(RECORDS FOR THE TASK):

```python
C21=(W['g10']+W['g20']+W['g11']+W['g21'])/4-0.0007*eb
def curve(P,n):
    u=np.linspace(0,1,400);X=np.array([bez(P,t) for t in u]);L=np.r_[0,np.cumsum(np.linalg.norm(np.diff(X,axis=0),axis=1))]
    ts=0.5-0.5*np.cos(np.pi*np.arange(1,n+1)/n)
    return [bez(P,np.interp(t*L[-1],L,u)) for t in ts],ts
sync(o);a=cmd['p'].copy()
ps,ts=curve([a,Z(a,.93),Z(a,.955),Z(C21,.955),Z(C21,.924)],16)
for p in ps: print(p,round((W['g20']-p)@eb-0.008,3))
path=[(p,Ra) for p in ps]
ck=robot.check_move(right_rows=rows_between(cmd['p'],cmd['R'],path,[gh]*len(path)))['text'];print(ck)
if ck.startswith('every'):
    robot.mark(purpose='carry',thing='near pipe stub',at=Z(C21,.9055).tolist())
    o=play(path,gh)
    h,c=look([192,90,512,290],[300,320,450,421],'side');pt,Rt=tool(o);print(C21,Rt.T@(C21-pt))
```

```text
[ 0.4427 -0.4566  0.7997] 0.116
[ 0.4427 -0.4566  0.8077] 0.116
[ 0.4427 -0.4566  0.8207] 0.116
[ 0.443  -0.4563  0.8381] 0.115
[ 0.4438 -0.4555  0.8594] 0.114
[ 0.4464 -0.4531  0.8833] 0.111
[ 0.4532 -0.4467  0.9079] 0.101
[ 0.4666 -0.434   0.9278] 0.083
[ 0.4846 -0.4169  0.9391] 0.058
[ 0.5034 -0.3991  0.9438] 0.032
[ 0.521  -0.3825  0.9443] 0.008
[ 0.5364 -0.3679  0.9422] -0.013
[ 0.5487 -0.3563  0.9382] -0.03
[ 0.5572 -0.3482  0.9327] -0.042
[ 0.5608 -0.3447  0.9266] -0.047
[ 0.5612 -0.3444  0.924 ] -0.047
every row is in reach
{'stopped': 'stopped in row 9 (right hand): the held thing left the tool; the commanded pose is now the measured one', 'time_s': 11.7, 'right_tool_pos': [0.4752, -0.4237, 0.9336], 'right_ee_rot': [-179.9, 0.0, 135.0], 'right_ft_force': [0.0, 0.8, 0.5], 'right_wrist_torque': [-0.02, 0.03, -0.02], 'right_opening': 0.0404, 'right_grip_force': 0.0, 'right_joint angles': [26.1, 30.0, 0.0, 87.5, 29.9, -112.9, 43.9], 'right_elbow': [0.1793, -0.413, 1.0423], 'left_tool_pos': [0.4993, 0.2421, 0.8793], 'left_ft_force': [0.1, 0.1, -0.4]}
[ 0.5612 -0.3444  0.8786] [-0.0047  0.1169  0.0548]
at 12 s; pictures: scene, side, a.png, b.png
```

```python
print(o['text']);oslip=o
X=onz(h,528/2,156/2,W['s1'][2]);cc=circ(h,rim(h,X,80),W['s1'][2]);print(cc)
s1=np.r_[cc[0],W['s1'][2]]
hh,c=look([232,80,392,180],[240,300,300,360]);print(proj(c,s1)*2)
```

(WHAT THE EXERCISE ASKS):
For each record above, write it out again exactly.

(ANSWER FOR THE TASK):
```python
C21=(W['g10']+W['g20']+W['g11']+W['g21'])/4-0.0007*eb
def curve(P,n):
    u=np.linspace(0,1,400);X=np.array([bez(P,t) for t in u]);L=np.r_[0,np.cumsum(np.linalg.norm(np.diff(X,axis=0),axis=1))]
    ts=0.5-0.5*np.cos(np.pi*np.arange(1,n+1)/n)
    return [bez(P,np.interp(t*L[-1],L,u)) for t in ts],ts
sync(o);a=cmd['p'].copy()
ps,ts=curve([a,Z(a,.93),Z(a,.955),Z(C21,.955),Z(C21,.924)],16)
for p in ps: print(p,round((W['g20']-p)@eb-0.008,3))
path=[(p,Ra) for p in ps]
ck=robot.check_move(right_rows=rows_between(cmd['p'],cmd['R'],path,[gh]*len(path)))['text'];print(ck)
if ck.startswith('every'):
    robot.mark(purpose='carry',thing='near pipe stub',at=Z(C21,.9055).tolist())
    o=play(path,gh)
    h,c=look([192,90,512,290],[300,320,450,421],'side');pt,Rt=tool(o);print(C21,Rt.T@(C21-pt))
```

```text
[ 0.4427 -0.4566  0.7997] 0.116
[ 0.4427 -0.4566  0.8077] 0.116
[ 0.4427 -0.4566  0.8207] 0.116
[ 0.443  -0.4563  0.8381] 0.115
[ 0.4438 -0.4555  0.8594] 0.114
[ 0.4464 -0.4531  0.8833] 0.111
[ 0.4532 -0.4467  0.9079] 0.101
[ 0.4666 -0.434   0.9278] 0.083
[ 0.4846 -0.4169  0.9391] 0.058
[ 0.5034 -0.3991  0.9438] 0.032
[ 0.521  -0.3825  0.9443] 0.008
[ 0.5364 -0.3679  0.9422] -0.013
[ 0.5487 -0.3563  0.9382] -0.03
[ 0.5572 -0.3482  0.9327] -0.042
[ 0.5608 -0.3447  0.9266] -0.047
[ 0.5612 -0.3444  0.924 ] -0.047
every row is in reach
{'stopped': 'stopped in row 9 (right hand): the held thing left the tool; the commanded pose is now the measured one', 'time_s': 11.7, 'right_tool_pos': [0.4752, -0.4237, 0.9336], 'right_ee_rot': [-179.9, 0.0, 135.0], 'right_ft_force': [0.0, 0.8, 0.5], 'right_wrist_torque': [-0.02, 0.03, -0.02], 'right_opening': 0.0404, 'right_grip_force': 0.0, 'right_joint angles': [26.1, 30.0, 0.0, 87.5, 29.9, -112.9, 43.9], 'right_elbow': [0.1793, -0.413, 1.0423], 'left_tool_pos': [0.4993, 0.2421, 0.8793], 'left_ft_force': [0.1, 0.1, -0.4]}
[ 0.5612 -0.3444  0.8786] [-0.0047  0.1169  0.0548]
at 12 s; pictures: scene, side, a.png, b.png
```

```python
print(o['text']);oslip=o
X=onz(h,528/2,156/2,W['s1'][2]);cc=circ(h,rim(h,X,80),W['s1'][2]);print(cc)
s1=np.r_[cc[0],W['s1'][2]]
hh,c=look([232,80,392,180],[240,300,300,360]);print(proj(c,s1)*2)
```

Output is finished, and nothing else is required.